In short, tax cuts at the top are to be paid for by the elimination of deductions working people depend on to educate themselves and care for their families. The proposal does raise the standard deduction for individuals and families, and temporarily increases the Child Tax Credit from $1000 to $1600. But it eliminates personal exemptions and raises the lowest income tax rate, too. Taking the proposal as a whole, more than 2/3 of the tax cuts it contains go to corporations and wealthy individuals.

Unpacking the Hidden Domination Agenda

While the status of individual families will vary widely, many middle class families will pay even higher taxes under the GOP proposed “tax reform.” Eliminating deductions doesn’t make up for all the revenue lost by the cuts on corporations and the very wealthy. And here is where the scam of this proposal gets even worse. Passing the bill would add $1.5 trillion to the national deficit, a shocking move for the party who claims to champion fiscal responsibility!

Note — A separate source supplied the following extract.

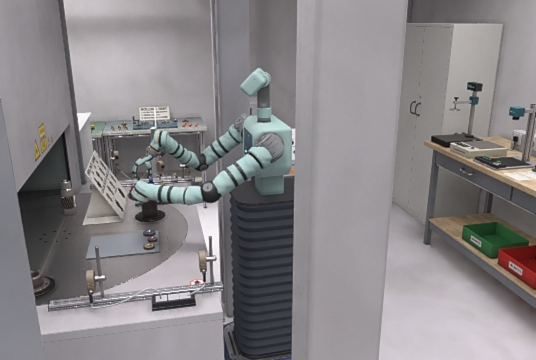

By not paying for the full cost of the benefits it bestows, the bill sets the scene for deficit hawks to go after public spending far into the future. The impact of this proposed “tax reform” package is further shredding of our already tattered safety net. It is designed to put powerful pressure on our government to decrease spending on essential programs. Head Start, children’s health insurance, job training, and other investments in our work force will face greater risk. People who depend on entitlement programs will be watching their Social Security, Medicare and Medicaid benefits roll back, or even be eliminated.

Toward Real Tax Reform

Tax policy could be a meaningful method to meet unmet needs. It could promote a care infrastructure that would increase human capital. It could promote paid family leave, early education, and make higher education more affordable. It could give corporations an incentive to expand resources for elder care and implement green policies to preserve our natural resources. When more severe natural disasters are in store due to climate change, tax policy should work to help those who stand to lose their livelihoods, homes and lives.

The GOP plan does none of these things. It’s a cynical example of domination economics that benefits those at the top on the backs of those lower down. It puts profits over people, exacerbates inequities, and ignores the rapidly closing window of opportunity that remains to remedy the damage we’ve inflicted on the environment.

If the US is to fulfill its promise, expand its economy, and build on the principles which make us great, this proposal must be resoundingly rejected.